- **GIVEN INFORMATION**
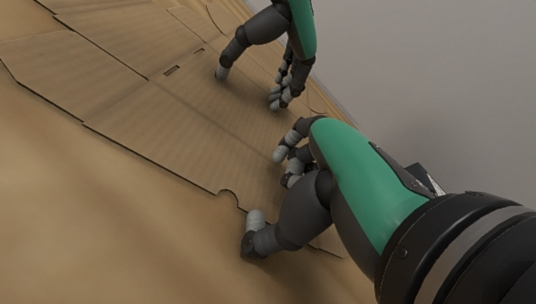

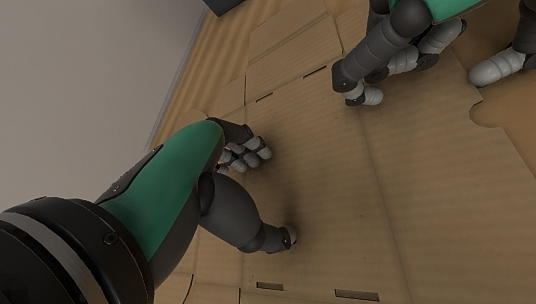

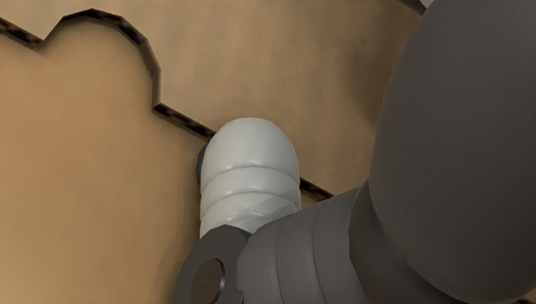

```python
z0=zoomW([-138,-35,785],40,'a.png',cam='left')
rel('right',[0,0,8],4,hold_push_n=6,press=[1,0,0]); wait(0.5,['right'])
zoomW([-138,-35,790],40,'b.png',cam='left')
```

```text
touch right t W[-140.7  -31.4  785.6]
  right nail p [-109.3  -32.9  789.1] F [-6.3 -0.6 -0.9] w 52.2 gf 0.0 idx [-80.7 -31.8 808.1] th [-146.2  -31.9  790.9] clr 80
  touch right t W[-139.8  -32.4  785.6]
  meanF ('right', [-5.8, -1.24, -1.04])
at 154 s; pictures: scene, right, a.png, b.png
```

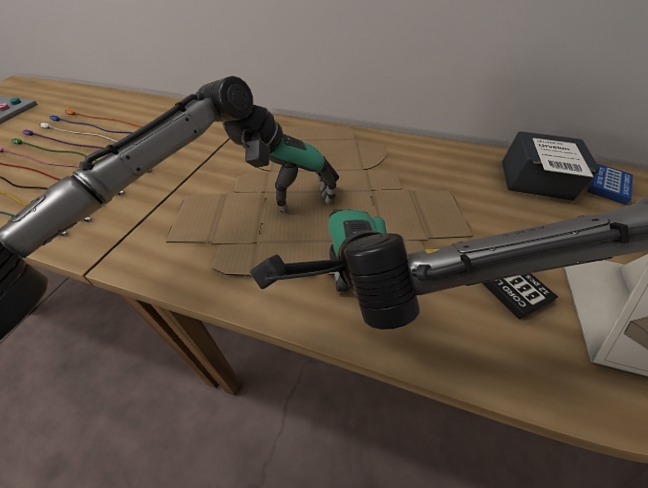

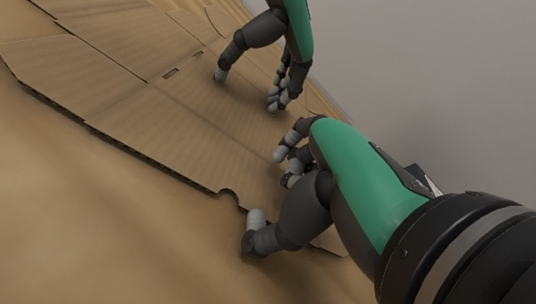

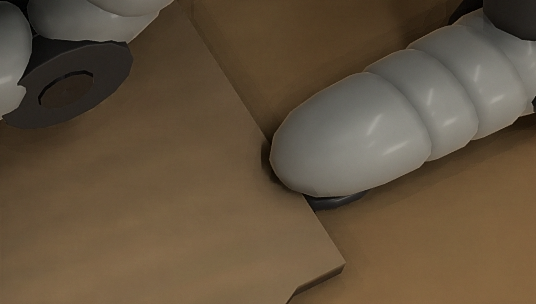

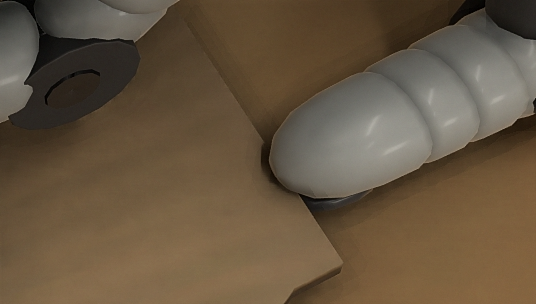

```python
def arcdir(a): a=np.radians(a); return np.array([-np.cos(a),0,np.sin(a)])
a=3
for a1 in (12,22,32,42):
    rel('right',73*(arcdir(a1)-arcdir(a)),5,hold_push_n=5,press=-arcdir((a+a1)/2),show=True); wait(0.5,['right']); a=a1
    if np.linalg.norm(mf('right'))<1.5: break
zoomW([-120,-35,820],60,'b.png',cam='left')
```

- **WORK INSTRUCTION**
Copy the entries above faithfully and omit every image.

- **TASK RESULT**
```python
z0=zoomW([-138,-35,785],40,'a.png',cam='left')
rel('right',[0,0,8],4,hold_push_n=6,press=[1,0,0]); wait(0.5,['right'])
zoomW([-138,-35,790],40,'b.png',cam='left')
```

```text
touch right t W[-140.7  -31.4  785.6]
  right nail p [-109.3  -32.9  789.1] F [-6.3 -0.6 -0.9] w 52.2 gf 0.0 idx [-80.7 -31.8 808.1] th [-146.2  -31.9  790.9] clr 80
  touch right t W[-139.8  -32.4  785.6]
  meanF ('right', [-5.8, -1.24, -1.04])
at 154 s; pictures: scene, right, a.png, b.png
```





```python
def arcdir(a): a=np.radians(a); return np.array([-np.cos(a),0,np.sin(a)])
a=3
for a1 in (12,22,32,42):
    rel('right',73*(arcdir(a1)-arcdir(a)),5,hold_push_n=5,press=-arcdir((a+a1)/2),show=True); wait(0.5,['right']); a=a1
    if np.linalg.norm(mf('right'))<1.5: break
zoomW([-120,-35,820],60,'b.png',cam='left')
```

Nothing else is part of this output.